趙春花捧著那碗滾燙的紅糖雞蛋,淚水大顆大顆地滾落,砸進濃稠的糖水裡,漾開小小的漣漪。那甜絲絲、暖融融的熱氣熏著她的臉,也熏得她眼眶發酸。她看著婆婆溝壑縱橫、卻寫滿不容置疑的堅毅的臉,看著碗裡那兩顆如同小太陽般的荷包蛋,一股巨大的、滾燙的暖流猛地從心底最深處洶湧而出,瞬間衝垮了所有的恐懼、委屈和冰冷的藤蔓。
她用力地點點頭,哽咽著說不出話,隻是低下頭,大口大口地吃著那碗甜到心坎裡的紅糖雞蛋。滾燙的淚水混著甜蜜的糖水,一起咽了下去,暖遍了四肢百骸。

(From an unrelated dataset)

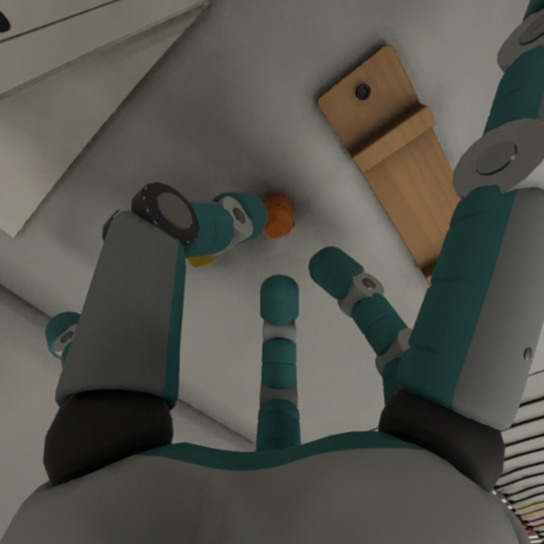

灶膛裡的火苗劈啪跳躍著,映著李鳳蘭沉靜而堅毅的側影,也映著趙春花淚流滿麵卻漸漸安定的臉龐。窗外,寒風依舊呼嘯,但灶房裡彌漫的甜香和暖意,卻像一道無形的屏障,牢牢地抵禦著外麵的嚴寒與愚昧的侵襲。那碗紅糖雞蛋,如同黑夜裡的燈火,無聲地宣告著一種更堅實、更溫暖的守護。